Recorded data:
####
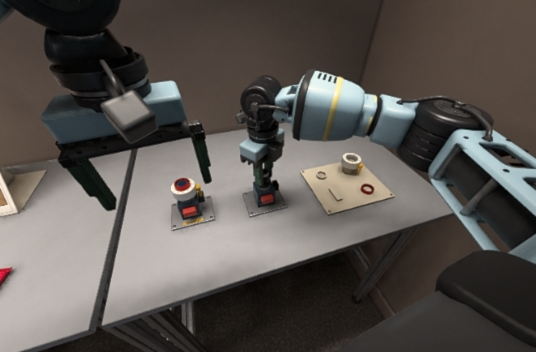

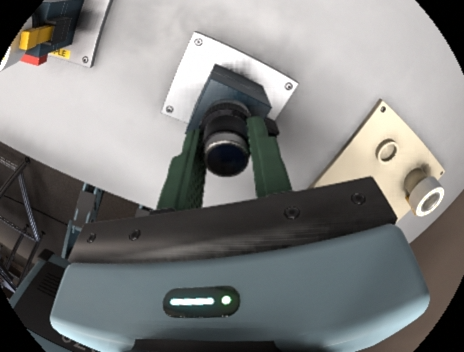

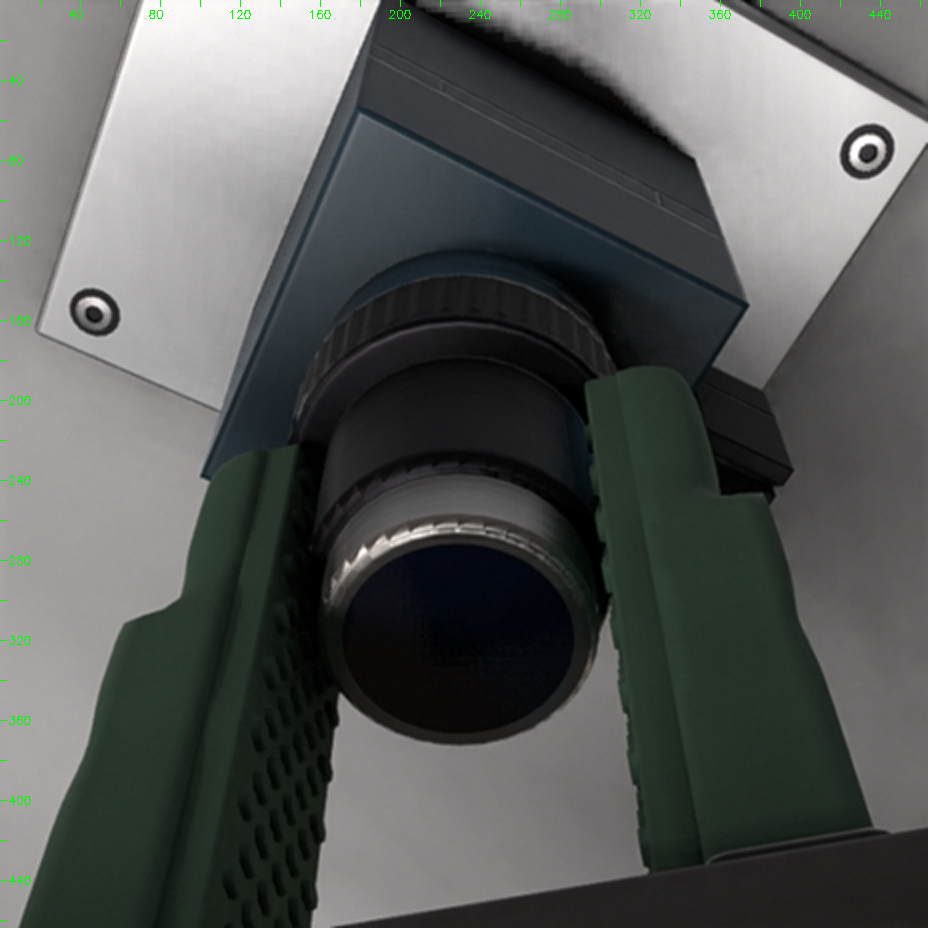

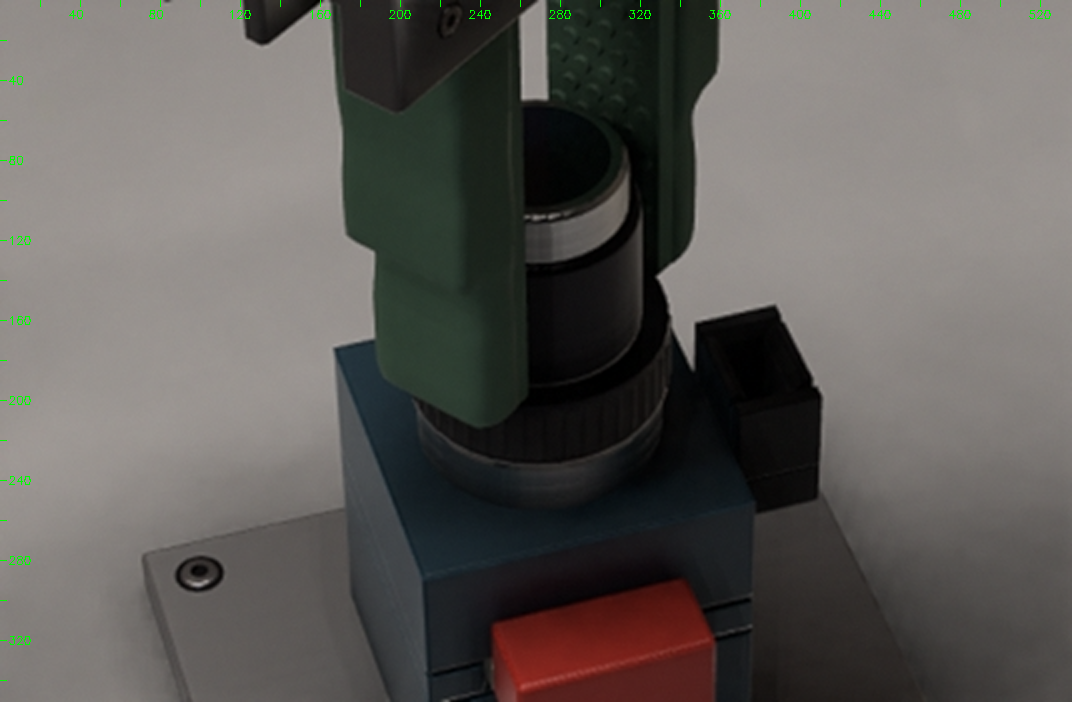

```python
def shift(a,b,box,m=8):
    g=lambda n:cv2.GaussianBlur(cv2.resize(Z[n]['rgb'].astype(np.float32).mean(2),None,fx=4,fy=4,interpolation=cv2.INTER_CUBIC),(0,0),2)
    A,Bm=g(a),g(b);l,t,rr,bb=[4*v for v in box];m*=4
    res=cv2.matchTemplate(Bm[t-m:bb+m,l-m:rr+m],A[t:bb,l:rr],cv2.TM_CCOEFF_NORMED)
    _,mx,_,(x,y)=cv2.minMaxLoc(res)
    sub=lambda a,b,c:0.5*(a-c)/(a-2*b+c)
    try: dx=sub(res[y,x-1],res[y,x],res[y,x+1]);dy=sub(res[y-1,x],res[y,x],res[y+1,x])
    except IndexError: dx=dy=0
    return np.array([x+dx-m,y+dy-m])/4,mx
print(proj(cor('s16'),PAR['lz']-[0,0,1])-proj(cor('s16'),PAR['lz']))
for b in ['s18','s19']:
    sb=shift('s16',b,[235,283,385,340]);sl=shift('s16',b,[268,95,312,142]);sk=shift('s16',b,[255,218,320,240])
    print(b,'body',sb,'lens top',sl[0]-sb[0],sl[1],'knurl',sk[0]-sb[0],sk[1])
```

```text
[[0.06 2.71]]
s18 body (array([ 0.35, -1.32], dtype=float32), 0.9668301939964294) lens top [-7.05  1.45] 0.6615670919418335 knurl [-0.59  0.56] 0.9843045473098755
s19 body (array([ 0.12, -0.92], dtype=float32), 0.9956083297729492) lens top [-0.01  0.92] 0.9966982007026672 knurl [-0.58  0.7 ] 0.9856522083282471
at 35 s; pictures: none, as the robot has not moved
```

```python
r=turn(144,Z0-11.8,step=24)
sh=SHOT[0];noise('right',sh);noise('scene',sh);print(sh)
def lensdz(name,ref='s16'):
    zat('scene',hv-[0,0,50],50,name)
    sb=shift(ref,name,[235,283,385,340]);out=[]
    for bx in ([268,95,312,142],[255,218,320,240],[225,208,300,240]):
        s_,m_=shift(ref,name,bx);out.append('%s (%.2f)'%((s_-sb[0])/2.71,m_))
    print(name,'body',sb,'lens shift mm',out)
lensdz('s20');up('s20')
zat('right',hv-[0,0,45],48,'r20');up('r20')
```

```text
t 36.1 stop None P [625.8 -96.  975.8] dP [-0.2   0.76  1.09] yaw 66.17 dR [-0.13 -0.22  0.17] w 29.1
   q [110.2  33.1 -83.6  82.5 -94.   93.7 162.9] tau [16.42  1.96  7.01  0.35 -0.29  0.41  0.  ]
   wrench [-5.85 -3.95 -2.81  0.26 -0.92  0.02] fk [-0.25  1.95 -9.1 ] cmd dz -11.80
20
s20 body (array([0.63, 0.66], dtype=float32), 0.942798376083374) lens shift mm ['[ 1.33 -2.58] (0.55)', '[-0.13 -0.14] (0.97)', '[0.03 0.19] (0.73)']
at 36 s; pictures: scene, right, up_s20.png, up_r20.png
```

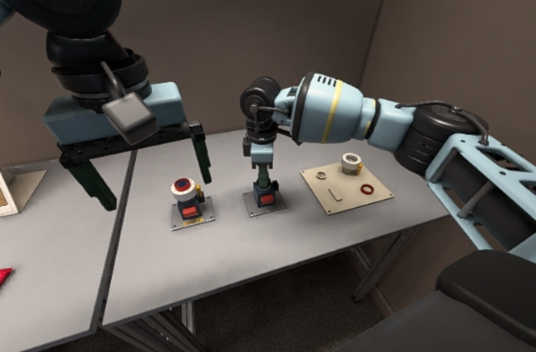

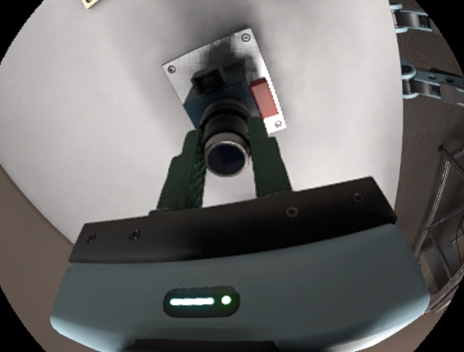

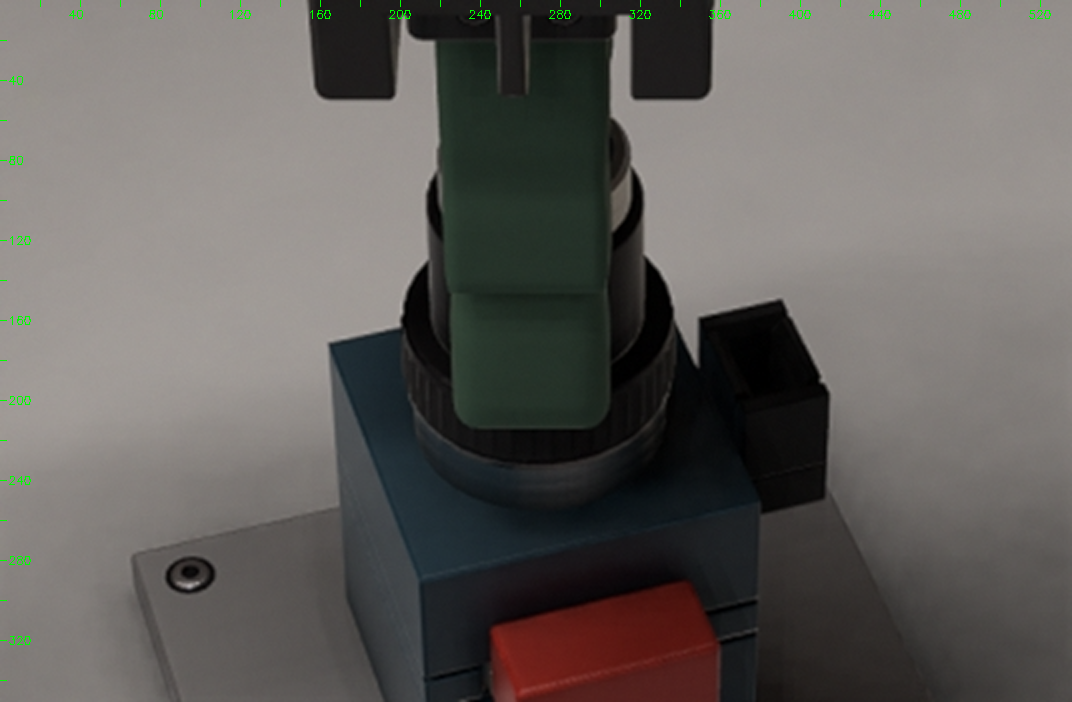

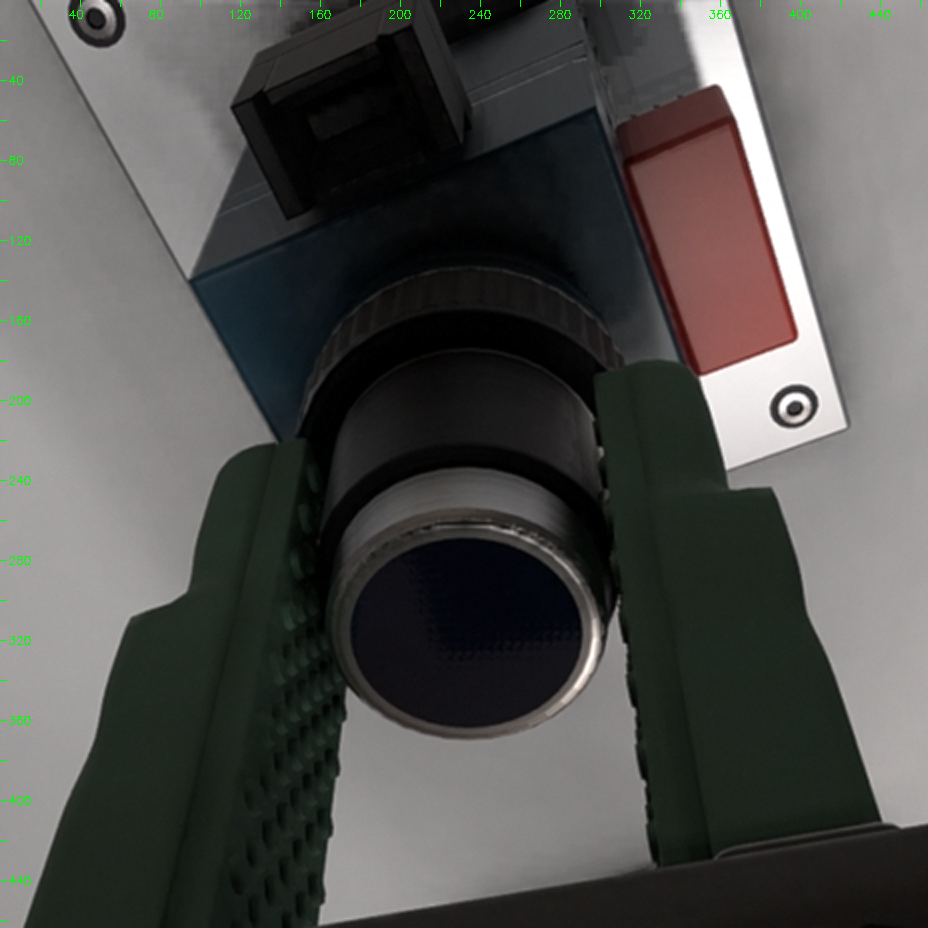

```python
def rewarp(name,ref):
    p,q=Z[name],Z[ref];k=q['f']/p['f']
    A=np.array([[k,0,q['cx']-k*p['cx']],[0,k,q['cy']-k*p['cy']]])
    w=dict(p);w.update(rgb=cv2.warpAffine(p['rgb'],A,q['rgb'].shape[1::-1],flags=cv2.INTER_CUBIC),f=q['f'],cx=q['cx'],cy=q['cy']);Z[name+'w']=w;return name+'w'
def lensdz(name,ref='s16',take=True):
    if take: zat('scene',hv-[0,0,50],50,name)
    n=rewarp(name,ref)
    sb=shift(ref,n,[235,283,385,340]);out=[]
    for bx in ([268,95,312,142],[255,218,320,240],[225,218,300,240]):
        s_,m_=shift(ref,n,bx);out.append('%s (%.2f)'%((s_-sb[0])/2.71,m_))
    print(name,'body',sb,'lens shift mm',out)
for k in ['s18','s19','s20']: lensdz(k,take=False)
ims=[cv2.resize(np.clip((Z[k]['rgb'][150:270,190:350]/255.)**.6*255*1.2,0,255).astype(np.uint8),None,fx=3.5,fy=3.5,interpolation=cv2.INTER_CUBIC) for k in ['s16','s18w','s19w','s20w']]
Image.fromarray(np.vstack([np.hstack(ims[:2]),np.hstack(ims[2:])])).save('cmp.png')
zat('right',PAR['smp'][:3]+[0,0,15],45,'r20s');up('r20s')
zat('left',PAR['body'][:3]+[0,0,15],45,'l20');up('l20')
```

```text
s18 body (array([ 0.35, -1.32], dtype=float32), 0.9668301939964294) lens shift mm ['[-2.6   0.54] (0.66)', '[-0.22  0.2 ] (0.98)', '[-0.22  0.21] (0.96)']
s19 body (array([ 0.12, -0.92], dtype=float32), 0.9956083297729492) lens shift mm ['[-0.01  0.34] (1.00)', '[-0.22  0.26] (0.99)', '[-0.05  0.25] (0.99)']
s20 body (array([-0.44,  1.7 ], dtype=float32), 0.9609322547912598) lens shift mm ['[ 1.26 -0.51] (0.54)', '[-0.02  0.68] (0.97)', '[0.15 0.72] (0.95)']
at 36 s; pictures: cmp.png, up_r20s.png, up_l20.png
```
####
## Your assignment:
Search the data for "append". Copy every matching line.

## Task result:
        s_,m_=shift(ref,name,bx);out.append('%s (%.2f)'%((s_-sb[0])/2.71,m_))
        s_,m_=shift(ref,n,bx);out.append('%s (%.2f)'%((s_-sb[0])/2.71,m_))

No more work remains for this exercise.